“Beau!” she squeals, sitting bolt upright and bouncing up and down on the mattress. “You’re back!”
Behind me, I hear Nurse Marion tut, and I close the door firmly in her face before going to sit on the edge of Arabella’s bed.
“I promised you I’d read you a bedtime story, didn’t I?”
“Yes,” she says, “but sometimes grown-ups make promises that they don’t keep.”
“Me?” I say, pointing to my chest. “Do I do that?”
Arabella thinks for a moment, hugging her teddy bear close to her chest. “No,” she says. “You don’t do that.”
“Exactly,” I tell her. “Now, what are we reading?” I turn, searching for the bookcase.
“Make one up,” she requests.
I groan. “You know I’m no good at that, Hells Bells.”
“Please,” she says, and then, with a twinkle in her eye that reminds me a lot of Dray (the shifter has had way too much influence on my little sister), adds, “Tell me a story about you and the pretty girl.”
“Briony?” I say. She nods. “You like her?”
“Yes,” she says. “She’s really pretty.”
“And kind,” I add. “And funny. And very brave.”

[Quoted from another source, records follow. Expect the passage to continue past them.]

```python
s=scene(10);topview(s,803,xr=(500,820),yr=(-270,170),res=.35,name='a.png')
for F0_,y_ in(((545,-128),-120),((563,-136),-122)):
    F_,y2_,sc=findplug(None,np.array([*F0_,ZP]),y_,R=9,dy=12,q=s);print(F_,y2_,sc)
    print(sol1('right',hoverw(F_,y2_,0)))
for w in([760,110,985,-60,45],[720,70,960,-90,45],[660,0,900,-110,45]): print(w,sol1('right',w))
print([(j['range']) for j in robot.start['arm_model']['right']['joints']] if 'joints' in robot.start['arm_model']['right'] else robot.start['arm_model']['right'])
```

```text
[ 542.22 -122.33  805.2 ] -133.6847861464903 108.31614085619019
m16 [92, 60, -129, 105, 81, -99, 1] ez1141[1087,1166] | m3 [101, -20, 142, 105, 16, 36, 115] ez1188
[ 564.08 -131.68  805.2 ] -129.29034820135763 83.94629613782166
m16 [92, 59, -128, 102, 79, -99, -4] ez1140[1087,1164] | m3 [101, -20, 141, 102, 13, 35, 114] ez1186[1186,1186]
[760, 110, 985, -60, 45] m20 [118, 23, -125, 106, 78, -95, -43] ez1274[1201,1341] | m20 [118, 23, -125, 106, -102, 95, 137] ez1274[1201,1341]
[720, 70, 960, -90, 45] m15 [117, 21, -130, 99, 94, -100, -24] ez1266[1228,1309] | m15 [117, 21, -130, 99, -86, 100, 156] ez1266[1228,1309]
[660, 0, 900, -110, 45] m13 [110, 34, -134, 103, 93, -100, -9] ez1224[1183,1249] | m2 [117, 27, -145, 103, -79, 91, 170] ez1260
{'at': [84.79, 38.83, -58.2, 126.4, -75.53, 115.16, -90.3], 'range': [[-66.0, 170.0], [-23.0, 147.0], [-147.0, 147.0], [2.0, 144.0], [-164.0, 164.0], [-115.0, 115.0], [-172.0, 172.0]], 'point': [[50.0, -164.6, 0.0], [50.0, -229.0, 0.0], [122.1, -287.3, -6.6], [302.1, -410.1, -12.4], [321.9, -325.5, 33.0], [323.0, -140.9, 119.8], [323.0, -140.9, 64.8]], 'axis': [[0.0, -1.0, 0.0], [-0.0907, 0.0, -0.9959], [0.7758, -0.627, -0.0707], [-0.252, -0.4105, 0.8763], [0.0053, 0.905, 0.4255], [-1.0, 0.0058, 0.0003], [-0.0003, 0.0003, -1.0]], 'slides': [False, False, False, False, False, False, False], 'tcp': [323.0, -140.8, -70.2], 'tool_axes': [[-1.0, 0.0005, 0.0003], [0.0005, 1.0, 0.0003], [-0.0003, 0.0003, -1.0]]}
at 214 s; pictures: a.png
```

Arabella nods like this is obvious and rolls back down, her head sinking into the pillow as she pops her thumb into her mouth and sucks.
I sweep the hair back from her forehead. “Would you like to know the story of how I met Briony?” I ask.
“Is it boring?” she asks around her thumb.
“It was the very first day I arrived at the academy,” I tell her. “When you arrive, all the young people from the other Quarters–”
“Iron, Granite, and Slate?” Arabella says.
“That’s right,” I reply. “They all arrive by train from all over the realm, and we’re all made to gather on the train platform, waiting for the Empress to address us. I was standing on that platform, and I spotted this girl right at the very end of the other line.”
“Briony,” Arabella says.
“Briony,” I tell her. “And, apart from you, she was the most beautiful girl I’d ever seen. And I knew I had to talk to her.”
I tell her how I chased Briony through the fog, leaving out some of the details. But Arabella’s not really interested in any of that – she wants to know about the dragon. So I tell her the story of the egg, and the very first time Briony rode the dragon up in the sky above the academy’s forest.
Arabella’s eyes start to drift closed, and her thumb slips from her mouth. I kiss her forehead, smooth the covers around her little body, and then tiptoe from the room.
Nurse Marion is sitting in one of the armchairs in the main room of the apartment, her knitting needles clicking together in the silence.
“She’s asleep,” I tell her.
“She’ll be demanding stories every night for the next week,” Marion says.
“Then read them to her,” I tell her, glaring at the old woman.
She lowers her knitting into her lap. “Who’s the girl?” she asks me.
“I’m sure you know, Marion.”
“Your thrall?” I nod. “And a lumomancer?” I nod again.